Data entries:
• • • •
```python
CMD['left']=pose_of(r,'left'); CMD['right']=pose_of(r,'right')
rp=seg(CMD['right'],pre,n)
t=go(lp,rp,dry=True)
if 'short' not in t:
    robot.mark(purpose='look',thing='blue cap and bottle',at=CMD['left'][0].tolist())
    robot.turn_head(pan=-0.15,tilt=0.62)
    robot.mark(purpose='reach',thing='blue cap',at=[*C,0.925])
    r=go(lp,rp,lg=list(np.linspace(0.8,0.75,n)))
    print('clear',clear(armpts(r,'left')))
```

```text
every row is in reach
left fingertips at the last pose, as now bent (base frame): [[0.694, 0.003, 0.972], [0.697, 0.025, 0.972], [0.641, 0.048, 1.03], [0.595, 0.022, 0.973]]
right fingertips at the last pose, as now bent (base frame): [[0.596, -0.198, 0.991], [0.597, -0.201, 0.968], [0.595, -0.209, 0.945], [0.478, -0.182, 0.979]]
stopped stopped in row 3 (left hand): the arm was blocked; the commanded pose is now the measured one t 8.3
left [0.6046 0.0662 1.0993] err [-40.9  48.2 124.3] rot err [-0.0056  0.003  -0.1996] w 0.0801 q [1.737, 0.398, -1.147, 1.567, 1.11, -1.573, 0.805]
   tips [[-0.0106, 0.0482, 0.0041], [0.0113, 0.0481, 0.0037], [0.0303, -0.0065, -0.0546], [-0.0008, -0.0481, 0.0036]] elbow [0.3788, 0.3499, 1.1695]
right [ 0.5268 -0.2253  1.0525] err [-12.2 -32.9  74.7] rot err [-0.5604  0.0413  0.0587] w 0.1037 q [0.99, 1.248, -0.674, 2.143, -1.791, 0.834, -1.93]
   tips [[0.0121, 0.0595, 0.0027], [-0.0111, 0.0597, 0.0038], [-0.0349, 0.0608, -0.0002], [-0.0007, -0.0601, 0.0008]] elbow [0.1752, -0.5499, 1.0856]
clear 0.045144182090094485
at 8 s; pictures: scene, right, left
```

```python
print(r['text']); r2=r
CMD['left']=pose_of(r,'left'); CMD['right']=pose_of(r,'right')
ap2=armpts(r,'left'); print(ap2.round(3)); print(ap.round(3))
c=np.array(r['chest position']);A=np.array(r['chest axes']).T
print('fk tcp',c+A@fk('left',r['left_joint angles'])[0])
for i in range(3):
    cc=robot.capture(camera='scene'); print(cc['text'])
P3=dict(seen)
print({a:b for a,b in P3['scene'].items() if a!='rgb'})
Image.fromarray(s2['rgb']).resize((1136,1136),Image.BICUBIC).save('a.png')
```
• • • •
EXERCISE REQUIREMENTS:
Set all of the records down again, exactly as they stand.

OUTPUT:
```python
CMD['left']=pose_of(r,'left'); CMD['right']=pose_of(r,'right')
rp=seg(CMD['right'],pre,n)
t=go(lp,rp,dry=True)
if 'short' not in t:
    robot.mark(purpose='look',thing='blue cap and bottle',at=CMD['left'][0].tolist())
    robot.turn_head(pan=-0.15,tilt=0.62)
    robot.mark(purpose='reach',thing='blue cap',at=[*C,0.925])
    r=go(lp,rp,lg=list(np.linspace(0.8,0.75,n)))
    print('clear',clear(armpts(r,'left')))
```

```text
every row is in reach
left fingertips at the last pose, as now bent (base frame): [[0.694, 0.003, 0.972], [0.697, 0.025, 0.972], [0.641, 0.048, 1.03], [0.595, 0.022, 0.973]]
right fingertips at the last pose, as now bent (base frame): [[0.596, -0.198, 0.991], [0.597, -0.201, 0.968], [0.595, -0.209, 0.945], [0.478, -0.182, 0.979]]
stopped stopped in row 3 (left hand): the arm was blocked; the commanded pose is now the measured one t 8.3
left [0.6046 0.0662 1.0993] err [-40.9  48.2 124.3] rot err [-0.0056  0.003  -0.1996] w 0.0801 q [1.737, 0.398, -1.147, 1.567, 1.11, -1.573, 0.805]
   tips [[-0.0106, 0.0482, 0.0041], [0.0113, 0.0481, 0.0037], [0.0303, -0.0065, -0.0546], [-0.0008, -0.0481, 0.0036]] elbow [0.3788, 0.3499, 1.1695]
right [ 0.5268 -0.2253  1.0525] err [-12.2 -32.9  74.7] rot err [-0.5604  0.0413  0.0587] w 0.1037 q [0.99, 1.248, -0.674, 2.143, -1.791, 0.834, -1.93]
   tips [[0.0121, 0.0595, 0.0027], [-0.0111, 0.0597, 0.0038], [-0.0349, 0.0608, -0.0002], [-0.0007, -0.0601, 0.0008]] elbow [0.1752, -0.5499, 1.0856]
clear 0.045144182090094485
at 8 s; pictures: scene, right, left
```

```python
print(r['text']); r2=r
CMD['left']=pose_of(r,'left'); CMD['right']=pose_of(r,'right')
ap2=armpts(r,'left'); print(ap2.round(3)); print(ap.round(3))
c=np.array(r['chest position']);A=np.array(r['chest axes']).T
print('fk tcp',c+A@fk('left',r['left_joint angles'])[0])
for i in range(3):
    cc=robot.capture(camera='scene'); print(cc['text'])
P3=dict(seen)
print({a:b for a,b in P3['scene'].items() if a!='rgb'})
Image.fromarray(s2['rgb']).resize((1136,1136),Image.BICUBIC).save('a.png')
```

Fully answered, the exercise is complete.